Select rsd.Polygon, Avg(f.Speed)
From SpeedFacts f
Inner Join DateDimension dd on f.DateId = dd.Id
Inner Join RoadSegmentDimension rsd on f.RoadSegmentId = rsd.Id
Where dd.DayOfWeekNumber = 5 and dd.Date > '3/6/2015' --you could of course get current date, subtract 3 months to make this more generic
   and rsd.Polygon.STIntersects(@boundingBox)
Group By f.RoadSegmentId, rsd.Polygon

So there are a few things to notice. How SQL server chooses to optimize this is hard to say without testing, but the structure allows for a path that seems efficient:

  1. Select from DateDimension rows greater than 3/6/2015 and DayOfWeekNumber 5. Each of these should have an index and page reads should have good utilization because the rows physical ordering will place them in the same pages. This produces 12 rows, one for each week.
  2. Now SQL Server has only 12 DateId's, and can use the index on SpeedFacts.DateID to narrow down what rows/pages from SpeedFacts to read.

The SpeedFacts.DateId index is alot smaller than if we had a SpeedFacts.Date column that was an actual date type. So the index over those millions of rows is much smaller and thus SQL Server can read through it much faster. Thus narrowing down the number of rows it is interested in the fact table.
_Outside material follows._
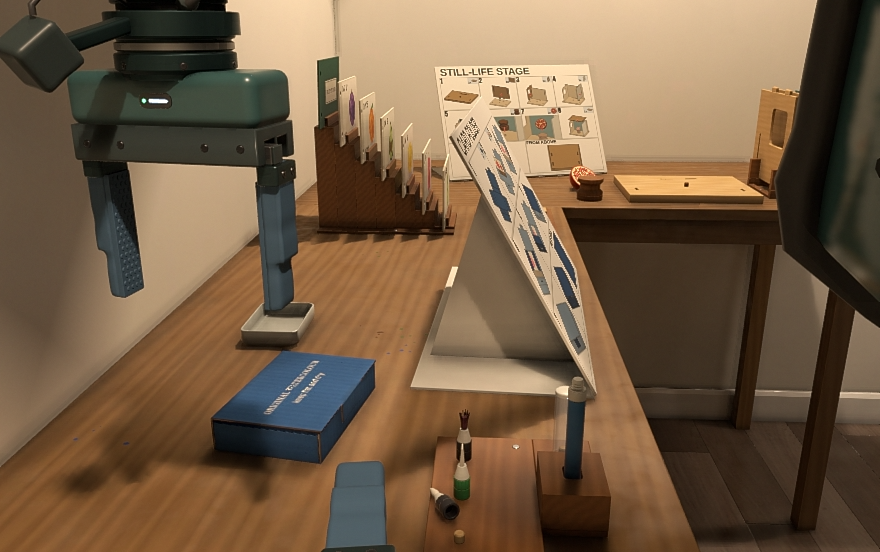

The only thing that worries me is depending on patterns of your data, this probably doesn't eliminate the need to perform STIntersects on every single polygon in the RoadSegmentDimension. If you have sparse speed measurements, where alot of segments don't have any readings for certain timeframes, then it's possible the third step of joining to RoadSegementDimension will eliminate alot of polygons and then applying the StIntersects will only be necesary on the remaining polygons.

Regardless, the hope is it can narrow down the number of fact rows very efficiently before performing the spatial comparison.

Either way I think you will see significant performance with this kind of structure over more traditional structures, and would bet the performance gain is greater than any difference between the engines.

I don't know alot about MongoDB, but I've used other flavors of NoSQL/document/json databases, and I'm not really sure that kind of engine really lends itself well to this type of analysis.

0
chaotic3quilibrium On

If you end up wanting to explore the Geohash route more deeply, here's a more fleshed-out implementation of Geohash related functions for TSQL in which you might be interested.

As to the debate between the performance of R-Tree Indexes versus Integer-based Geohashes, I have different experiences related to big data scenarios. The trade-off is the same as in software engineering between using index Arrays, HashTables, and Trees. Each has use cases in which they are superior to the other two. The same holds for R-Tree Indexes versus Geohash clustering.